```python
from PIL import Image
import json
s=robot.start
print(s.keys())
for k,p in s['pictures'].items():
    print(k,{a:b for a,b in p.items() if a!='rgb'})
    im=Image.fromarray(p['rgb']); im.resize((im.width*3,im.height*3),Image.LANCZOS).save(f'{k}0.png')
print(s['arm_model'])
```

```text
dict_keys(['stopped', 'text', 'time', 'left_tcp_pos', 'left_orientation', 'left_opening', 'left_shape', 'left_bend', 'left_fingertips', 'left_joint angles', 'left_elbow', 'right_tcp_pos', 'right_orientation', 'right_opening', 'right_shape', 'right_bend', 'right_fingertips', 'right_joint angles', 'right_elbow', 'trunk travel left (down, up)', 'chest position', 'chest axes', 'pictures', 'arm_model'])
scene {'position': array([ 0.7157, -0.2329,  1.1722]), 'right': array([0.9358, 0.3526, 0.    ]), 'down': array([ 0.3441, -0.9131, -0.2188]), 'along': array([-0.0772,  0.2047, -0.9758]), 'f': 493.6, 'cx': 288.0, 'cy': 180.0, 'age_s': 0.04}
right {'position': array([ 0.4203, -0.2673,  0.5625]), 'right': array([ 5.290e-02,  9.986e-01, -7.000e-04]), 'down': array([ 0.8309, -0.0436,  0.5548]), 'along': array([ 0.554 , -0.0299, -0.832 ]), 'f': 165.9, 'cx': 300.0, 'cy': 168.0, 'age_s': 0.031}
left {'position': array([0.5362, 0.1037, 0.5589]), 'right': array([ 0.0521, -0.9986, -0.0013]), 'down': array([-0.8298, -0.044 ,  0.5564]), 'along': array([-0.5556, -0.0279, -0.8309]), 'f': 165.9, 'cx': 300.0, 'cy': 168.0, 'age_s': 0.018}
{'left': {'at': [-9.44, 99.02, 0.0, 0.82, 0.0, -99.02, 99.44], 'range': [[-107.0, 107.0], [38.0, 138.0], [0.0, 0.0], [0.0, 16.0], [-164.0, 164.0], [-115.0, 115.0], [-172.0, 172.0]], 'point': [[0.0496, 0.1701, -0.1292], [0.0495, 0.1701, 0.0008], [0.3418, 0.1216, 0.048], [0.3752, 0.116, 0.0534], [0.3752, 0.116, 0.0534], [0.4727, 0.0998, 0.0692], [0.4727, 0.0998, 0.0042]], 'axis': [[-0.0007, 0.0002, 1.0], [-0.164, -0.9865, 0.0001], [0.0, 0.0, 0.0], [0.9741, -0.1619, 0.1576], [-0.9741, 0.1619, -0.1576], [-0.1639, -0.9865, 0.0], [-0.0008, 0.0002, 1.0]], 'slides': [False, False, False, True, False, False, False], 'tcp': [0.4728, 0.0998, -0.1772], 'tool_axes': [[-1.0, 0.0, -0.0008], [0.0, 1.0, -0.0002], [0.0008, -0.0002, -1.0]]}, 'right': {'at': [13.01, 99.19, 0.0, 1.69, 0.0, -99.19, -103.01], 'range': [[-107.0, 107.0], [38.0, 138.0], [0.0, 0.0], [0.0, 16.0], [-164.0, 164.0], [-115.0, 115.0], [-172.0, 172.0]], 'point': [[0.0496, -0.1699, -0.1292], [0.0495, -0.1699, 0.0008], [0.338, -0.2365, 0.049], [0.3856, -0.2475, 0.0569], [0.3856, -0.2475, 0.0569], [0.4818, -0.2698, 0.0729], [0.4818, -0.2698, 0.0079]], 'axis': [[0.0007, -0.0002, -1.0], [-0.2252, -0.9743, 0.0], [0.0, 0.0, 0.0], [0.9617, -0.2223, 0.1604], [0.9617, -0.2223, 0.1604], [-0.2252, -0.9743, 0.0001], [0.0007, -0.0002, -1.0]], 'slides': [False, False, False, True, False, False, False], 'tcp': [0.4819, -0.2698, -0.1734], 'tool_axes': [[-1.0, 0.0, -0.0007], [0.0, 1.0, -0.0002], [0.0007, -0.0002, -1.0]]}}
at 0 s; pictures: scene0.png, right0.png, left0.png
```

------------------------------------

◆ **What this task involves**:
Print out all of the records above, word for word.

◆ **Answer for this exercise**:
```python
from PIL import Image
import json
s=robot.start
print(s.keys())
for k,p in s['pictures'].items():
    print(k,{a:b for a,b in p.items() if a!='rgb'})
    im=Image.fromarray(p['rgb']); im.resize((im.width*3,im.height*3),Image.LANCZOS).save(f'{k}0.png')
print(s['arm_model'])
```

```text
dict_keys(['stopped', 'text', 'time', 'left_tcp_pos', 'left_orientation', 'left_opening', 'left_shape', 'left_bend', 'left_fingertips', 'left_joint angles', 'left_elbow', 'right_tcp_pos', 'right_orientation', 'right_opening', 'right_shape', 'right_bend', 'right_fingertips', 'right_joint angles', 'right_elbow', 'trunk travel left (down, up)', 'chest position', 'chest axes', 'pictures', 'arm_model'])
scene {'position': array([ 0.7157, -0.2329,  1.1722]), 'right': array([0.9358, 0.3526, 0.    ]), 'down': array([ 0.3441, -0.9131, -0.2188]), 'along': array([-0.0772,  0.2047, -0.9758]), 'f': 493.6, 'cx': 288.0, 'cy': 180.0, 'age_s': 0.04}
right {'position': array([ 0.4203, -0.2673,  0.5625]), 'right': array([ 5.290e-02,  9.986e-01, -7.000e-04]), 'down': array([ 0.8309, -0.0436,  0.5548]), 'along': array([ 0.554 , -0.0299, -0.832 ]), 'f': 165.9, 'cx': 300.0, 'cy': 168.0, 'age_s': 0.031}
left {'position': array([0.5362, 0.1037, 0.5589]), 'right': array([ 0.0521, -0.9986, -0.0013]), 'down': array([-0.8298, -0.044 ,  0.5564]), 'along': array([-0.5556, -0.0279, -0.8309]), 'f': 165.9, 'cx': 300.0, 'cy': 168.0, 'age_s': 0.018}
{'left': {'at': [-9.44, 99.02, 0.0, 0.82, 0.0, -99.02, 99.44], 'range': [[-107.0, 107.0], [38.0, 138.0], [0.0, 0.0], [0.0, 16.0], [-164.0, 164.0], [-115.0, 115.0], [-172.0, 172.0]], 'point': [[0.0496, 0.1701, -0.1292], [0.0495, 0.1701, 0.0008], [0.3418, 0.1216, 0.048], [0.3752, 0.116, 0.0534], [0.3752, 0.116, 0.0534], [0.4727, 0.0998, 0.0692], [0.4727, 0.0998, 0.0042]], 'axis': [[-0.0007, 0.0002, 1.0], [-0.164, -0.9865, 0.0001], [0.0, 0.0, 0.0], [0.9741, -0.1619, 0.1576], [-0.9741, 0.1619, -0.1576], [-0.1639, -0.9865, 0.0], [-0.0008, 0.0002, 1.0]], 'slides': [False, False, False, True, False, False, False], 'tcp': [0.4728, 0.0998, -0.1772], 'tool_axes': [[-1.0, 0.0, -0.0008], [0.0, 1.0, -0.0002], [0.0008, -0.0002, -1.0]]}, 'right': {'at': [13.01, 99.19, 0.0, 1.69, 0.0, -99.19, -103.01], 'range': [[-107.0, 107.0], [38.0, 138.0], [0.0, 0.0], [0.0, 16.0], [-164.0, 164.0], [-115.0, 115.0], [-172.0, 172.0]], 'point': [[0.0496, -0.1699, -0.1292], [0.0495, -0.1699, 0.0008], [0.338, -0.2365, 0.049], [0.3856, -0.2475, 0.0569], [0.3856, -0.2475, 0.0569], [0.4818, -0.2698, 0.0729], [0.4818, -0.2698, 0.0079]], 'axis': [[0.0007, -0.0002, -1.0], [-0.2252, -0.9743, 0.0], [0.0, 0.0, 0.0], [0.9617, -0.2223, 0.1604], [0.9617, -0.2223, 0.1604], [-0.2252, -0.9743, 0.0001], [0.0007, -0.0002, -1.0]], 'slides': [False, False, False, True, False, False, False], 'tcp': [0.4819, -0.2698, -0.1734], 'tool_axes': [[-1.0, 0.0, -0.0007], [0.0, 1.0, -0.0002], [0.0007, -0.0002, -1.0]]}}
at 0 s; pictures: scene0.png, right0.png, left0.png
```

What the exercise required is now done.